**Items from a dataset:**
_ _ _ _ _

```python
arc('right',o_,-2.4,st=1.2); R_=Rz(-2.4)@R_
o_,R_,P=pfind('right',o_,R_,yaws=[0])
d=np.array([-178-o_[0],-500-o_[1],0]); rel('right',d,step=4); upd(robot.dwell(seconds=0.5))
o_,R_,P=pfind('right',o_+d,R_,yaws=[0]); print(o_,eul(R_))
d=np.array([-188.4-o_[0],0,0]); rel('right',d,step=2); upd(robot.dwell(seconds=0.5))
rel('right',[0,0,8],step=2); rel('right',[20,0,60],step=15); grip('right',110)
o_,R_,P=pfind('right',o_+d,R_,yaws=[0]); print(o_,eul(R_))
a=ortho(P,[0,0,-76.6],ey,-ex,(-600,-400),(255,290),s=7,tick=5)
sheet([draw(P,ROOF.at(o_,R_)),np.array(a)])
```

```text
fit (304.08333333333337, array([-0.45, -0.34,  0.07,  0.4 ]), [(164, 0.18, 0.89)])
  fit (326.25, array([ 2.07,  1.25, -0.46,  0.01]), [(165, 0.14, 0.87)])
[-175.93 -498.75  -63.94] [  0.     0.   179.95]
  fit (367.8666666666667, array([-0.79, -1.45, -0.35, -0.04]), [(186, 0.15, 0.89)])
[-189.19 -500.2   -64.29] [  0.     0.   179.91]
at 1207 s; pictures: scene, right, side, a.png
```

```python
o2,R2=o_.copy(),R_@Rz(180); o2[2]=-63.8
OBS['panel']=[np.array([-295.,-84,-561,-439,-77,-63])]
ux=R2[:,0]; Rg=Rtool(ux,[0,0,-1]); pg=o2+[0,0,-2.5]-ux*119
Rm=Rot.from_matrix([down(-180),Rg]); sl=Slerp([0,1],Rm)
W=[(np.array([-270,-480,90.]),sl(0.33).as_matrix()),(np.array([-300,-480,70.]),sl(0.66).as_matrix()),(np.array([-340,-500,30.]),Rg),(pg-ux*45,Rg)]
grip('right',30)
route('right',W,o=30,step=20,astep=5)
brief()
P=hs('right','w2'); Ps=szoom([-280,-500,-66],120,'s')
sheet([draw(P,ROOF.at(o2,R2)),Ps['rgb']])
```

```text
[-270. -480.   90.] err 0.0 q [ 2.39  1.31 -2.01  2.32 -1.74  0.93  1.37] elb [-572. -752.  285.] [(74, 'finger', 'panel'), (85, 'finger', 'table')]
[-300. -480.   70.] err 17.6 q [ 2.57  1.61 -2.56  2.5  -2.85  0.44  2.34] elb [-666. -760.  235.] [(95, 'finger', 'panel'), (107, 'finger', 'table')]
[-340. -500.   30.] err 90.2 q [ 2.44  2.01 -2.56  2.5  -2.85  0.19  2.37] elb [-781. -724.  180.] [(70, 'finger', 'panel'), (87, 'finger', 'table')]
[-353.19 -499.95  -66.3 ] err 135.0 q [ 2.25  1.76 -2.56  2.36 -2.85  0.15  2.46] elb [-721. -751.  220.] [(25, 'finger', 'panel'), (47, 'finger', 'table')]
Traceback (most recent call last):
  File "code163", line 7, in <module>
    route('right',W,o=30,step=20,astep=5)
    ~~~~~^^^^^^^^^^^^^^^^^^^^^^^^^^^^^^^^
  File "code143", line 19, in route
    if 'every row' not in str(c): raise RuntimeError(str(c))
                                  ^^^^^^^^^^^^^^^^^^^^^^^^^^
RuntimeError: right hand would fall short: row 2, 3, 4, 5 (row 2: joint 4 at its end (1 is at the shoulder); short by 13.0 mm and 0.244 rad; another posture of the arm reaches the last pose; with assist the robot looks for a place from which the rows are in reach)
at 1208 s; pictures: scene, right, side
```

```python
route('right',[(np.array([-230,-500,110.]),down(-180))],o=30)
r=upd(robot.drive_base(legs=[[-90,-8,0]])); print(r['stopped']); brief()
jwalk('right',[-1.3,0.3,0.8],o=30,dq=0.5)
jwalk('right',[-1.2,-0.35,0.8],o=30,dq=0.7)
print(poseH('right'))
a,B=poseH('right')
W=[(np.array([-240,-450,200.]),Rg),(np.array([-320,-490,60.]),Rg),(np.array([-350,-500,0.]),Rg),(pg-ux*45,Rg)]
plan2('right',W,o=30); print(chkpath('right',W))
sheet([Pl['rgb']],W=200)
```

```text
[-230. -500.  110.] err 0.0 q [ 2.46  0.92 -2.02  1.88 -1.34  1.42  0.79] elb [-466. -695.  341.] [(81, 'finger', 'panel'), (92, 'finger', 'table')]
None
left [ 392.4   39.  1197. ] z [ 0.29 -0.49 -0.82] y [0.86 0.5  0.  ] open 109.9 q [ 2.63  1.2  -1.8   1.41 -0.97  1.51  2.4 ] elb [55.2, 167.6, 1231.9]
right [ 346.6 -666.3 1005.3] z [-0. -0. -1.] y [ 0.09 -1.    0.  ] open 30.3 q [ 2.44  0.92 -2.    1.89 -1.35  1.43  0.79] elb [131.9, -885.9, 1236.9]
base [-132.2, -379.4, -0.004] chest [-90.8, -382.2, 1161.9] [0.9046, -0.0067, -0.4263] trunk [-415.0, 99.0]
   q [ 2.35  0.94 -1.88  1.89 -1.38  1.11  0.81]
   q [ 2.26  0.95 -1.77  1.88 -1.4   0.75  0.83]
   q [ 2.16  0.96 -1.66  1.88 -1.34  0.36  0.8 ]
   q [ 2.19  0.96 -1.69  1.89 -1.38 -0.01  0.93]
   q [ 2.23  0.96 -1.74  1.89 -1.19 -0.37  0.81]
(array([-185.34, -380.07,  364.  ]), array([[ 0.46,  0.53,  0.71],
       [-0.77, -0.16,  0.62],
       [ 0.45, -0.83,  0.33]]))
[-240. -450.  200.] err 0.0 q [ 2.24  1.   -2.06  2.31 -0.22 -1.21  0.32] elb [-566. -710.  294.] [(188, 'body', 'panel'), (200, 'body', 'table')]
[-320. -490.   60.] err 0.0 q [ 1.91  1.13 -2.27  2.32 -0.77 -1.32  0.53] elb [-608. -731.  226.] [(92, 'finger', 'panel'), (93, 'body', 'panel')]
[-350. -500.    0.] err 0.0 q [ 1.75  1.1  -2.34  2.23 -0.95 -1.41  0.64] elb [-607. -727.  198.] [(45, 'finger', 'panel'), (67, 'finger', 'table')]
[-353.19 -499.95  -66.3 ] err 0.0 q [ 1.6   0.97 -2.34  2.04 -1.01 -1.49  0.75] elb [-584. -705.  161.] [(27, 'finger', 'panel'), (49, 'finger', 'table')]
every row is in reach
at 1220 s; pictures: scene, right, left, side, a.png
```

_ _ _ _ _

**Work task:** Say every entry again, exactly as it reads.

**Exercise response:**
```python
arc('right',o_,-2.4,st=1.2); R_=Rz(-2.4)@R_
o_,R_,P=pfind('right',o_,R_,yaws=[0])
d=np.array([-178-o_[0],-500-o_[1],0]); rel('right',d,step=4); upd(robot.dwell(seconds=0.5))
o_,R_,P=pfind('right',o_+d,R_,yaws=[0]); print(o_,eul(R_))
d=np.array([-188.4-o_[0],0,0]); rel('right',d,step=2); upd(robot.dwell(seconds=0.5))
rel('right',[0,0,8],step=2); rel('right',[20,0,60],step=15); grip('right',110)
o_,R_,P=pfind('right',o_+d,R_,yaws=[0]); print(o_,eul(R_))
a=ortho(P,[0,0,-76.6],ey,-ex,(-600,-400),(255,290),s=7,tick=5)
sheet([draw(P,ROOF.at(o_,R_)),np.array(a)])
```

```text
fit (304.08333333333337, array([-0.45, -0.34,  0.07,  0.4 ]), [(164, 0.18, 0.89)])
  fit (326.25, array([ 2.07,  1.25, -0.46,  0.01]), [(165, 0.14, 0.87)])
[-175.93 -498.75  -63.94] [  0.     0.   179.95]
  fit (367.8666666666667, array([-0.79, -1.45, -0.35, -0.04]), [(186, 0.15, 0.89)])
[-189.19 -500.2   -64.29] [  0.     0.   179.91]
at 1207 s; pictures: scene, right, side, a.png
```

```python
o2,R2=o_.copy(),R_@Rz(180); o2[2]=-63.8
OBS['panel']=[np.array([-295.,-84,-561,-439,-77,-63])]
ux=R2[:,0]; Rg=Rtool(ux,[0,0,-1]); pg=o2+[0,0,-2.5]-ux*119
Rm=Rot.from_matrix([down(-180),Rg]); sl=Slerp([0,1],Rm)
W=[(np.array([-270,-480,90.]),sl(0.33).as_matrix()),(np.array([-300,-480,70.]),sl(0.66).as_matrix()),(np.array([-340,-500,30.]),Rg),(pg-ux*45,Rg)]
grip('right',30)
route('right',W,o=30,step=20,astep=5)
brief()
P=hs('right','w2'); Ps=szoom([-280,-500,-66],120,'s')
sheet([draw(P,ROOF.at(o2,R2)),Ps['rgb']])
```

```text
[-270. -480.   90.] err 0.0 q [ 2.39  1.31 -2.01  2.32 -1.74  0.93  1.37] elb [-572. -752.  285.] [(74, 'finger', 'panel'), (85, 'finger', 'table')]
[-300. -480.   70.] err 17.6 q [ 2.57  1.61 -2.56  2.5  -2.85  0.44  2.34] elb [-666. -760.  235.] [(95, 'finger', 'panel'), (107, 'finger', 'table')]
[-340. -500.   30.] err 90.2 q [ 2.44  2.01 -2.56  2.5  -2.85  0.19  2.37] elb [-781. -724.  180.] [(70, 'finger', 'panel'), (87, 'finger', 'table')]
[-353.19 -499.95  -66.3 ] err 135.0 q [ 2.25  1.76 -2.56  2.36 -2.85  0.15  2.46] elb [-721. -751.  220.] [(25, 'finger', 'panel'), (47, 'finger', 'table')]
Traceback (most recent call last):
  File "code163", line 7, in <module>
    route('right',W,o=30,step=20,astep=5)
    ~~~~~^^^^^^^^^^^^^^^^^^^^^^^^^^^^^^^^
  File "code143", line 19, in route
    if 'every row' not in str(c): raise RuntimeError(str(c))
                                  ^^^^^^^^^^^^^^^^^^^^^^^^^^
RuntimeError: right hand would fall short: row 2, 3, 4, 5 (row 2: joint 4 at its end (1 is at the shoulder); short by 13.0 mm and 0.244 rad; another posture of the arm reaches the last pose; with assist the robot looks for a place from which the rows are in reach)
at 1208 s; pictures: scene, right, side
```

```python
route('right',[(np.array([-230,-500,110.]),down(-180))],o=30)
r=upd(robot.drive_base(legs=[[-90,-8,0]])); print(r['stopped']); brief()
jwalk('right',[-1.3,0.3,0.8],o=30,dq=0.5)
jwalk('right',[-1.2,-0.35,0.8],o=30,dq=0.7)
print(poseH('right'))
a,B=poseH('right')
W=[(np.array([-240,-450,200.]),Rg),(np.array([-320,-490,60.]),Rg),(np.array([-350,-500,0.]),Rg),(pg-ux*45,Rg)]
plan2('right',W,o=30); print(chkpath('right',W))
sheet([Pl['rgb']],W=200)
```

```text
[-230. -500.  110.] err 0.0 q [ 2.46  0.92 -2.02  1.88 -1.34  1.42  0.79] elb [-466. -695.  341.] [(81, 'finger', 'panel'), (92, 'finger', 'table')]
None
left [ 392.4   39.  1197. ] z [ 0.29 -0.49 -0.82] y [0.86 0.5  0.  ] open 109.9 q [ 2.63  1.2  -1.8   1.41 -0.97  1.51  2.4 ] elb [55.2, 167.6, 1231.9]
right [ 346.6 -666.3 1005.3] z [-0. -0. -1.] y [ 0.09 -1.    0.  ] open 30.3 q [ 2.44  0.92 -2.    1.89 -1.35  1.43  0.79] elb [131.9, -885.9, 1236.9]
base [-132.2, -379.4, -0.004] chest [-90.8, -382.2, 1161.9] [0.9046, -0.0067, -0.4263] trunk [-415.0, 99.0]
   q [ 2.35  0.94 -1.88  1.89 -1.38  1.11  0.81]
   q [ 2.26  0.95 -1.77  1.88 -1.4   0.75  0.83]
   q [ 2.16  0.96 -1.66  1.88 -1.34  0.36  0.8 ]
   q [ 2.19  0.96 -1.69  1.89 -1.38 -0.01  0.93]
   q [ 2.23  0.96 -1.74  1.89 -1.19 -0.37  0.81]
(array([-185.34, -380.07,  364.  ]), array([[ 0.46,  0.53,  0.71],
       [-0.77, -0.16,  0.62],
       [ 0.45, -0.83,  0.33]]))
[-240. -450.  200.] err 0.0 q [ 2.24  1.   -2.06  2.31 -0.22 -1.21  0.32] elb [-566. -710.  294.] [(188, 'body', 'panel'), (200, 'body', 'table')]
[-320. -490.   60.] err 0.0 q [ 1.91  1.13 -2.27  2.32 -0.77 -1.32  0.53] elb [-608. -731.  226.] [(92, 'finger', 'panel'), (93, 'body', 'panel')]
[-350. -500.    0.] err 0.0 q [ 1.75  1.1  -2.34  2.23 -0.95 -1.41  0.64] elb [-607. -727.  198.] [(45, 'finger', 'panel'), (67, 'finger', 'table')]
[-353.19 -499.95  -66.3 ] err 0.0 q [ 1.6   0.97 -2.34  2.04 -1.01 -1.49  0.75] elb [-584. -705.  161.] [(27, 'finger', 'panel'), (49, 'finger', 'table')]
every row is in reach
at 1220 s; pictures: scene, right, left, side, a.png
```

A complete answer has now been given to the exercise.